A primary care system-level training and support programme for the secondary prevention of domestic violence and abuse: a multicentre cluster randomised trial with economic and process evaluation. IRIS+ RCT

Funding

This project is funded by the National Institute for Health and care Research (NIHR) – Public Health Research (PHR) funding stream: NIHR153788.

What’s the research question?

Is the IRIS+ intervention effective, cost-effective and scalable with regards to referring adults and children affected by domestic abuse from primary care for specialist advocacy support?

What is the problem?

Domestic abuse affects nine million adults in England and Wales. It damages health with societal costs over £66 billion a year. A large minority of adults and children consulting general practice are experiencing domestic abuse. Survivors are more likely to tell GPs than other professionals. Getting specialist domestic abuse support can improve survivors’ health, quality of life, and safety.
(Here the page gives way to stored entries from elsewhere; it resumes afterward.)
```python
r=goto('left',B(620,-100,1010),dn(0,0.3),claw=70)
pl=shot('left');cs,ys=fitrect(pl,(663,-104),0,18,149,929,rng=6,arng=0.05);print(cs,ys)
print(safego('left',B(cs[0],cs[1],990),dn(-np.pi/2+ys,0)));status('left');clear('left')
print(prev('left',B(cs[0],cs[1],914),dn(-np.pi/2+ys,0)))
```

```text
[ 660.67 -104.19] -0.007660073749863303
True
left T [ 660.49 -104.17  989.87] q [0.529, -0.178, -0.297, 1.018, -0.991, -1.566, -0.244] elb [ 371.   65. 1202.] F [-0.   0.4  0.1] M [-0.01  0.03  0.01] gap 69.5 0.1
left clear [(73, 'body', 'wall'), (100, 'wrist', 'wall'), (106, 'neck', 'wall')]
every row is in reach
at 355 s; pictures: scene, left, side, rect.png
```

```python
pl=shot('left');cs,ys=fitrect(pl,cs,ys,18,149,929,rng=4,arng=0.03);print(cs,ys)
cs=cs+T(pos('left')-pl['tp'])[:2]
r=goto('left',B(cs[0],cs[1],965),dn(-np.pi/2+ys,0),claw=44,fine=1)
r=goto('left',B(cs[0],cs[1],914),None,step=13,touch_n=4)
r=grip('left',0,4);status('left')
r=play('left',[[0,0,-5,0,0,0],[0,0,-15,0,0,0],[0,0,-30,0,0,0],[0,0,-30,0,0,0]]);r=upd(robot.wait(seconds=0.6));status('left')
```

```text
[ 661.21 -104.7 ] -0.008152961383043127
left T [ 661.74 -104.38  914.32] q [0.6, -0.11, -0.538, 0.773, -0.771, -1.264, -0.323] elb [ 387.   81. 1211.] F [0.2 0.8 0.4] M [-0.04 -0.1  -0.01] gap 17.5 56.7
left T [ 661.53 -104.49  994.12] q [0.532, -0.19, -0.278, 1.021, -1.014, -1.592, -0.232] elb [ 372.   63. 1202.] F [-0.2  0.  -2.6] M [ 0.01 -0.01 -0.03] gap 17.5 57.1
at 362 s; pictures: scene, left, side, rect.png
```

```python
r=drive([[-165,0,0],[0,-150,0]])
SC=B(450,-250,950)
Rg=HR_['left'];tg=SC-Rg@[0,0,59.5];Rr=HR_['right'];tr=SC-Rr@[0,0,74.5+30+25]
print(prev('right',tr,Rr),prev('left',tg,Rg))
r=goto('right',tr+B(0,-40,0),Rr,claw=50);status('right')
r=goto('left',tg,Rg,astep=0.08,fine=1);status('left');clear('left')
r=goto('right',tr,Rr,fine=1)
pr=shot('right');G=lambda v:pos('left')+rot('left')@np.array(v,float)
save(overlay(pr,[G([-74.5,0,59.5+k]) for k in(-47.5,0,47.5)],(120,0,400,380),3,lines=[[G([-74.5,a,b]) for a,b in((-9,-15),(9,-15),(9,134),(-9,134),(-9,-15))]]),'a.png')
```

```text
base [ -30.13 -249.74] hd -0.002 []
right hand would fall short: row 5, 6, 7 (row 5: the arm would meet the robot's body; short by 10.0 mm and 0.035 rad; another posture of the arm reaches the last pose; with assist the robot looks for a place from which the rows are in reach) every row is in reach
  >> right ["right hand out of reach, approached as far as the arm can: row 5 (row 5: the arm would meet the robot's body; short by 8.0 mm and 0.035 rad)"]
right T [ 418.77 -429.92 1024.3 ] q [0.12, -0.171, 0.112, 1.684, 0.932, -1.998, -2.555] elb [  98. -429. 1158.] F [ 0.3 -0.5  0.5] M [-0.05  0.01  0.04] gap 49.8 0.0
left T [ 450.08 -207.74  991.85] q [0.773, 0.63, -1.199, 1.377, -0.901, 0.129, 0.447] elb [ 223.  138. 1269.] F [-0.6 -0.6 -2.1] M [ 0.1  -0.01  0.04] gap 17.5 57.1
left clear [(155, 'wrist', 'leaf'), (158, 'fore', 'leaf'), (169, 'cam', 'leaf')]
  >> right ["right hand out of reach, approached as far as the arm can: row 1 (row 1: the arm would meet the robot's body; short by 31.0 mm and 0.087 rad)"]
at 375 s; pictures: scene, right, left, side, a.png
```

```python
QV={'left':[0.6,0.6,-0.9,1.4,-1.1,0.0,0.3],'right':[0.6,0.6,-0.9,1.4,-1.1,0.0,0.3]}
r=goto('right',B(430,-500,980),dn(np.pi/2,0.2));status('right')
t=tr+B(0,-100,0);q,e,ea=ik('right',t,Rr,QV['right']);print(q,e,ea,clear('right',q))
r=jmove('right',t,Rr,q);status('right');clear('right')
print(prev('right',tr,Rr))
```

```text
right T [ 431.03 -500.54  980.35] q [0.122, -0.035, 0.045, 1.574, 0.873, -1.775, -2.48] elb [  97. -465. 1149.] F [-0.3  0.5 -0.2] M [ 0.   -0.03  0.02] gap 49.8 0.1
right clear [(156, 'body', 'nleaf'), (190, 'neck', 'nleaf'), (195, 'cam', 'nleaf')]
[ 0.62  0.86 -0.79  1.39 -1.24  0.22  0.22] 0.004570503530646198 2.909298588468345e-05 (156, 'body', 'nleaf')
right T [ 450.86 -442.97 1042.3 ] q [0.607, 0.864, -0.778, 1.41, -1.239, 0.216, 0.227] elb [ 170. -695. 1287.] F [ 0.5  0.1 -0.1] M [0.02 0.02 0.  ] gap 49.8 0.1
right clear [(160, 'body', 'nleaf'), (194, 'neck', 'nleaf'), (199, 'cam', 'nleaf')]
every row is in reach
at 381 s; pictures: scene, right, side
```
What is the aim of the research?

We will assess whether a general practice training and support programme for women, men and children, called IRIS+, works, whether it provides good value for money, and whether it is possible to deliver it at scale in different areas in England and Wales. If IRIS+ is effective and cost-effective, the study will inform the commissioning of IRIS+ as a new service. Future implementation of a successful intervention could significantly improve the safety, wellbeing, and health of domestic abuse survivors and their children. This could create large downstream economic benefits for the NHS and society.

How will this be achieved?

IRIS (Identification & Referral to Improve Safety) is an effective and cost-effective training and support programme for GP staff. It helps them to understand the signs of domestic abuse among women, to ask them if they are experiencing it, and to refer them to specialist support.

In our patient and public advisory groups, women domestic abuse survivors have said that IRIS should also support children affected by domestic abuse. Men survivors have said that IRIS should support men. In our previous research, GPs told us that they wanted to better respond to everyone affected. In response, we developed and  . IRIS+ adds to IRIS by broadening the focus from women only to men and children as well, without diminishing the responses to women.

In IRIS+, an advocate educator and a clinical lead train GP staff. Training covers the signs of domestic abuse and how to refer people for support. Advocate educators advise GP staff, receive patient referrals, support survivors, and signpost perpetrators to local programmes. Dedicated children’s workers support affected children and young people.

In our new study, we will deliver IRIS+ in many general practices in 3 areas.

In all areas, we will assign practices by chance to either take part in IRIS+ or IRIS. We will then test whether IRIS+, compared to IRIS, is effective and cost-effective for men and children and whether delivering it on a large scale is possible.

Who is leading the research?

Dr Eszter Szilassy, Senior Research Fellow, Centre for Academic Primary Care, University of Bristol.